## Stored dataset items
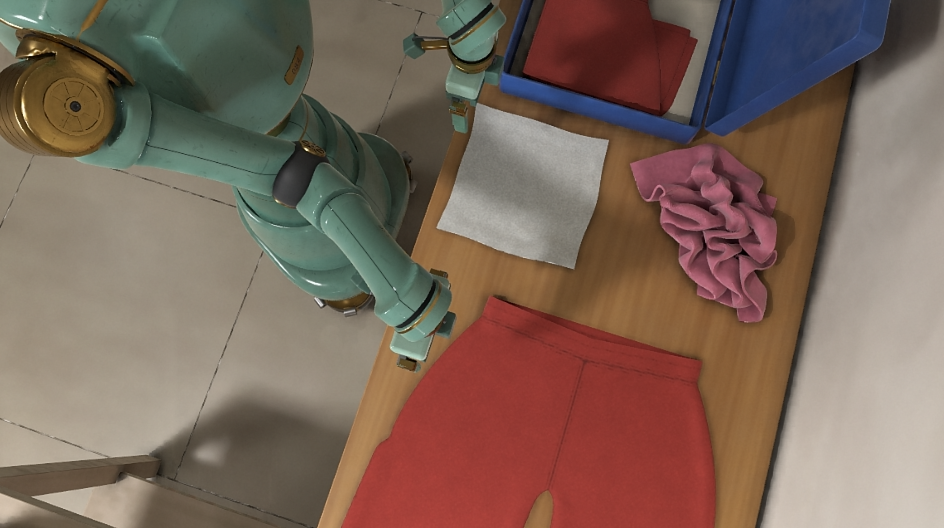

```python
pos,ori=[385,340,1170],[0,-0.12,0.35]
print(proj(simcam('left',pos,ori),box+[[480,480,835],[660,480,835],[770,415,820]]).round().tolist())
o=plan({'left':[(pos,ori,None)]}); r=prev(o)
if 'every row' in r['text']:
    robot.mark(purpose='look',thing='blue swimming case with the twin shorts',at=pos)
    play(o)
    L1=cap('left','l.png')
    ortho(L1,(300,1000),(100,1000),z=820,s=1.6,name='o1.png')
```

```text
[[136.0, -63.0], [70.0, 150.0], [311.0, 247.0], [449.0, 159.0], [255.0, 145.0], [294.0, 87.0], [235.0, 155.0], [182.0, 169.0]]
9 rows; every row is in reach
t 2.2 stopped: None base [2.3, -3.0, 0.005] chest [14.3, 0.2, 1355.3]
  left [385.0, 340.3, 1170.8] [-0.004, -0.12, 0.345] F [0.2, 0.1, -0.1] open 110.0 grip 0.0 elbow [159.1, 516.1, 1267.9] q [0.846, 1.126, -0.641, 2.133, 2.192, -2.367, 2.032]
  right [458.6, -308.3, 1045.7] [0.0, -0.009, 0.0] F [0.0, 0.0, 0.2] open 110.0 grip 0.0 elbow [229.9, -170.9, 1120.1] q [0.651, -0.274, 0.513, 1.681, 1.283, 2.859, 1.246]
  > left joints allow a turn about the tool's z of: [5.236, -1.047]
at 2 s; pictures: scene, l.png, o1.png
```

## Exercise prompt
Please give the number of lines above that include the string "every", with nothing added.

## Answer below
2